On Saturday, Election Day will be just 100 days away—a rollicking final stretch of midterm campaigning that will determine who controls the Senate next year, and set the stage for the presidential race to come. What happens this fall—and in 2024—depends in part on the money game in Silicon Valley, where the tech mega-donors who were activated by Donald Trump in 2016 are still ruminating on just how involved they want to be going forward.

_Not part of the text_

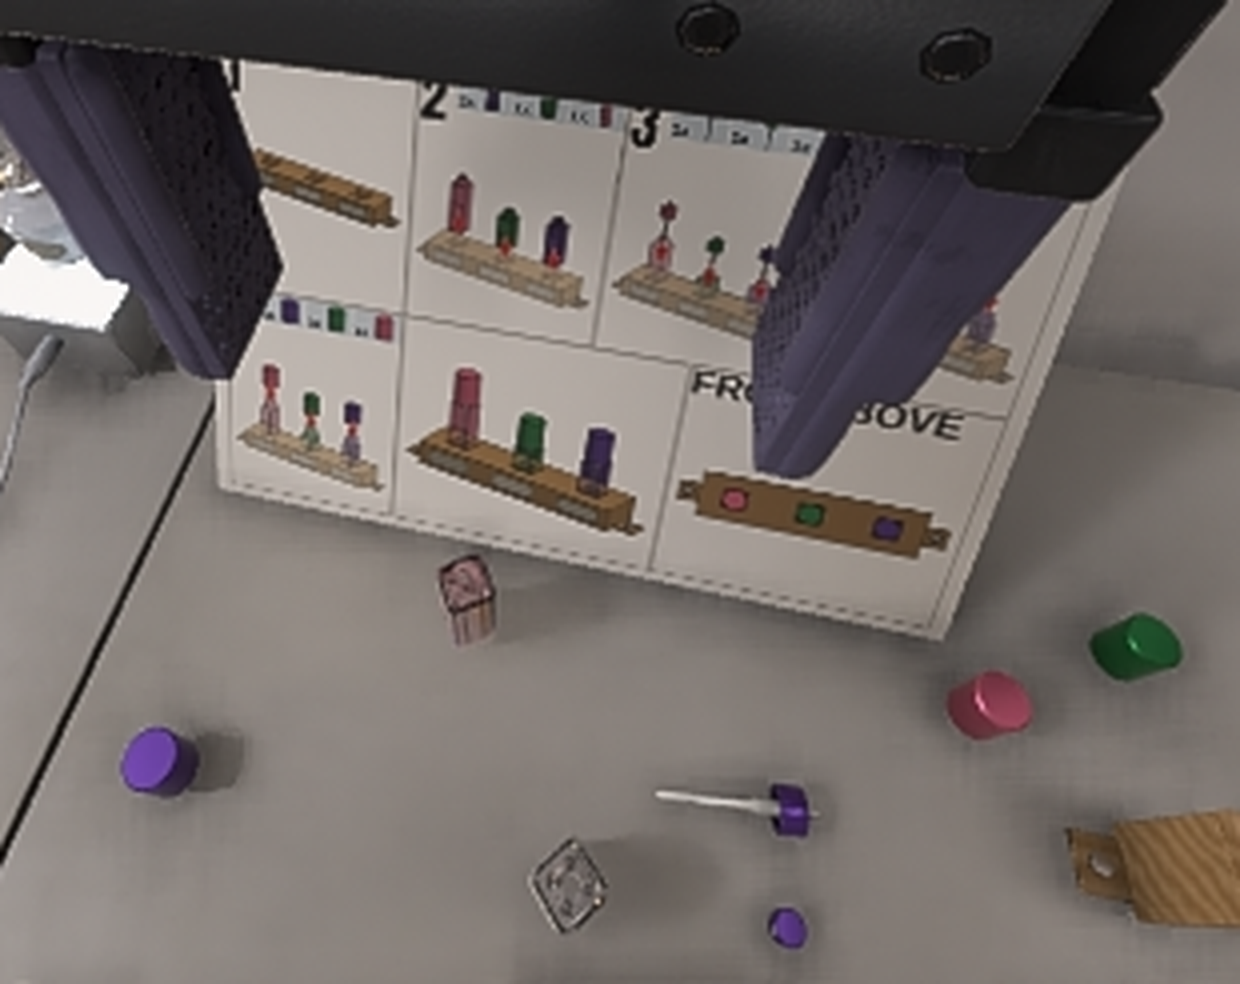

This winter, I published a Grantland-esque, highly scientific power ranking of these nine Democratic and five GOP players in Silicon Valley. Now, six months later, and after a wave of F.E.C. filings over the past week or two, I’m revisiting the ranking with an updated portrait of who’s up and down in donorworld. Or put another way, whose call should you return first?
The Left
1. There are few characters that we have been more obsessed with at Puck than Sam Bankman-Fried, the crypto-hawking, philosophy-spewing political mega-donor who has unleashed tens of millions of dollars on Washington over the last year or so. At just 30 years old, S.B.F. has become ubiquitous in our political culture—he’s popped up at Democratic congressional retreats, invested in Semafor, testified before Congress, and is laboring to refashion big-money politics in a peculiar effective-altruist direction. The only trouble for S.B.F. has been that, er, his romp through our campaign-finance system hasn’t gone so well: He burned $12 million on a longshot Democratic congressional candidate in Oregon—a race where S.B.F. became an unwitting boogeyman—before burning another $12 million on a California ballot initiative that wouldn’t even qualify for the midterms. Undiscouraged, S.B.F. recently dropped another $4 million into his own super PAC last month, putting him at $27 million total in the super PAC for the cycle. (That doesn’t include all the money S.B.F. has put into the ballot initiatives, his own lobbying organization or other super PACS.) This story is just getting started.